Which means for our asset as example:
  • Looking at the maximum reduction from previous high of -39.5 days in the last 5 years of Automatic Data Processing, we see it is relatively smaller, thus worse in comparison to the benchmark SPY (-33.7 days)
  • Compared with SPY (-33.7 days) in the period of the last 3 years, the maximum reduction from previous high of -39.5 days is lower, thus worse.

MaxDuration:

'The Maximum Drawdown Duration is an extension of the Maximum Drawdown. However, this metric does not explain the drawdown in dollars or percentages, rather in days, weeks, or months. It is the length of time the account was in the Max Drawdown. A Max Drawdown measures a retrenchment from when an equity curve reaches a new high. It’s the maximum an account lost during that retrenchment. This method is applied because a valley can’t be measured until a new high occurs.

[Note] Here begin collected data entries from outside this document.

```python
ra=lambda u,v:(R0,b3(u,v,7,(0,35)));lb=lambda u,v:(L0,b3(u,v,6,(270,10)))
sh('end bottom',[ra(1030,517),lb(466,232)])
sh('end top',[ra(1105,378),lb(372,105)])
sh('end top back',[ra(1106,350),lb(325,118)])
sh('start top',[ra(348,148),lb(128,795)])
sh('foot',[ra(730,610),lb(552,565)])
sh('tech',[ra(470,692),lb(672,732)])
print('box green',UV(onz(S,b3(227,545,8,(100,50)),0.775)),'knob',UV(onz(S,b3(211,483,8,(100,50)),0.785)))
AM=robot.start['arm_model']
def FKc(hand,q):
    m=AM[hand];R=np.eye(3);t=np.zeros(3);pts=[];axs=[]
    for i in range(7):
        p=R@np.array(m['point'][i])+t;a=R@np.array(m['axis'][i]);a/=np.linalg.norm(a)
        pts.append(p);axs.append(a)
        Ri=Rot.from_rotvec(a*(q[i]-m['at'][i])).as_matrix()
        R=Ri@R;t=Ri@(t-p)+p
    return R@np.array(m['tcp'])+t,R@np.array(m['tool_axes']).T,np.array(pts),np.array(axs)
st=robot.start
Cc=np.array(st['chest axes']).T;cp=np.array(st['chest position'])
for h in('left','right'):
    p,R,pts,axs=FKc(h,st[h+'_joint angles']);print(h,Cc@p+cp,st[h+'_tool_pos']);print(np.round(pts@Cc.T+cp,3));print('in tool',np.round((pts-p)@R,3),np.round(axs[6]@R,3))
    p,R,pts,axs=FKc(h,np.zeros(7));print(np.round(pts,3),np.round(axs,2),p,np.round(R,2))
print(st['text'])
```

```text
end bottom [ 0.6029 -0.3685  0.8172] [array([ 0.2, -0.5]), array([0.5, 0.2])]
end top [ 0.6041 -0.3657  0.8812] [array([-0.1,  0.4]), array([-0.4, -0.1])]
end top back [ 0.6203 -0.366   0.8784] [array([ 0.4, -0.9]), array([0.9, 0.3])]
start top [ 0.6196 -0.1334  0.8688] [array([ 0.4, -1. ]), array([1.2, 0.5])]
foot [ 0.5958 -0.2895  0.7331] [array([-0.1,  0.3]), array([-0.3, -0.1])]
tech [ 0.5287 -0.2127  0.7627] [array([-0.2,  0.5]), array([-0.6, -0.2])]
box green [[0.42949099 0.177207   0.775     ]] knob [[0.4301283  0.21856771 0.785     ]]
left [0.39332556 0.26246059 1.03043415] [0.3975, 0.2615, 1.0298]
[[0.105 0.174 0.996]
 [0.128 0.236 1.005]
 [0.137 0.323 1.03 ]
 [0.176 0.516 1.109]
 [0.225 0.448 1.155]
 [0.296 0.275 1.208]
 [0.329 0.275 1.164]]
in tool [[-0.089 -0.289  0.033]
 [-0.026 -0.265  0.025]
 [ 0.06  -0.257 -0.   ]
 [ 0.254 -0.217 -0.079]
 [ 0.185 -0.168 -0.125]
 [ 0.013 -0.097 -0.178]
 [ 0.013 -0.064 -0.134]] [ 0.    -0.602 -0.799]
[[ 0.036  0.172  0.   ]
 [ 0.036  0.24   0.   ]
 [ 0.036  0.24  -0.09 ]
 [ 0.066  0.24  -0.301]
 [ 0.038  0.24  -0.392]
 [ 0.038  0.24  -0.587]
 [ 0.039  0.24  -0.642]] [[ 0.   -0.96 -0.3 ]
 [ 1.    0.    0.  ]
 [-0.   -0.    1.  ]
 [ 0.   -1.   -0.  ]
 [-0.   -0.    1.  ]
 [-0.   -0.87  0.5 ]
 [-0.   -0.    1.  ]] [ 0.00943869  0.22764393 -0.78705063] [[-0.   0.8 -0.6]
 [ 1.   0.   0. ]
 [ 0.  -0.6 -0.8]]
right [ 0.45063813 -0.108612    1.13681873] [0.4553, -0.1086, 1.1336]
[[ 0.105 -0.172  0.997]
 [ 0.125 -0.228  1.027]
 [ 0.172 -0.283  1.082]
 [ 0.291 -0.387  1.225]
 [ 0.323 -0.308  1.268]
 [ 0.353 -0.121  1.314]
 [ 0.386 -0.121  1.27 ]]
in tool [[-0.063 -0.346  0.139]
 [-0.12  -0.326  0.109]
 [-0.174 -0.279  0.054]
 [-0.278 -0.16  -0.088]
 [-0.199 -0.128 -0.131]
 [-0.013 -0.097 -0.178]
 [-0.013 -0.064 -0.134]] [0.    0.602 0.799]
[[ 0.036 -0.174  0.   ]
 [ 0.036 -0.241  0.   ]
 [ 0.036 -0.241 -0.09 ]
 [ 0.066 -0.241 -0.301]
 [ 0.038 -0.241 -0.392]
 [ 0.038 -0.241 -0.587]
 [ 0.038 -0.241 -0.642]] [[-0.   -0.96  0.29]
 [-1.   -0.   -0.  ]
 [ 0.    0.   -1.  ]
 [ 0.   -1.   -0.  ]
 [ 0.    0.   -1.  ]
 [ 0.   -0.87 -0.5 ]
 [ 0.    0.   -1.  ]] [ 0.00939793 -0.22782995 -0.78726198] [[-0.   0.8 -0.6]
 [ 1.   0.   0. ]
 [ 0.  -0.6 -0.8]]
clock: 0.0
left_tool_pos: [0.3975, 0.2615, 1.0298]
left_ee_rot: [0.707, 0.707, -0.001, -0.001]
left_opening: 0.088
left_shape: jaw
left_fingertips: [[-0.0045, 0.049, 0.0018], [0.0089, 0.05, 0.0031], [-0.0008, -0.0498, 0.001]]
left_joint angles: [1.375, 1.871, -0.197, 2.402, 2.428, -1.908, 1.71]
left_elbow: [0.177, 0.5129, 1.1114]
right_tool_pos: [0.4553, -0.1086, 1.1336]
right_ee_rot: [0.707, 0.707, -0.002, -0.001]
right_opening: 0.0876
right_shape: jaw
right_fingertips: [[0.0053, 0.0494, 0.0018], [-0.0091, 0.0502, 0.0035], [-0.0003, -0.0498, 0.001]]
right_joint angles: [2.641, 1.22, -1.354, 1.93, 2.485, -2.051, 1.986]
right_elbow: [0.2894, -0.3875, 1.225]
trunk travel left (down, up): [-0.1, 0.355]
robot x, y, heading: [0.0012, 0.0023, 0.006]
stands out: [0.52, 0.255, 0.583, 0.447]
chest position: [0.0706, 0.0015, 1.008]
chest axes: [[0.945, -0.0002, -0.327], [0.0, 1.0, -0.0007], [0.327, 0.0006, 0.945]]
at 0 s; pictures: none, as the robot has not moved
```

Once the new high is reached, the percentage change from the old high to the bottom of the largest trough is recorded.'

Using this definition on our asset we see for example:
  • Compared with the benchmark SPY (189 days) in the period of the last 5 years, the maximum time in days below previous high water mark of 212 days of Automatic Data Processing is larger, thus worse.
  • Looking at maximum days below previous high in of 212 days in the period of the last 3 years, we see it is relatively greater, thus worse in comparison to SPY (189 days).

AveDuration:

'The Drawdown Duration is the length of any peak to peak period, or the time between new equity highs. The Avg Drawdown Duration is the average amount of time an investment has seen between peaks (equity highs), or in other terms the average of time under water of all drawdowns. So in contrast to the Maximum duration it does not measure only one drawdown event but calculates the average of all.'

Using this definition on our asset we see for example:
  • Looking at the average days below previous high of 46 days in the last 5 years of Automatic Data Processing, we see it is relatively larger, thus worse in comparison to the benchmark SPY (46 days)
  • Compared with SPY (45 days) in the period of the last 3 years, the average days below previous high of 57 days is larger, thus worse.

Performance (YTD)

Historical returns have been extended using synthetic data.

Allocations ()

Allocations

Returns (%)

  • Note that yearly returns do not equal the sum of monthly returns due to compounding.
  • Performance results of Automatic Data Processing are hypothetical, do not account for slippage, fees or taxes, and are based on backtesting, which has many inherent limitations, some of which are described in our Terms of Use.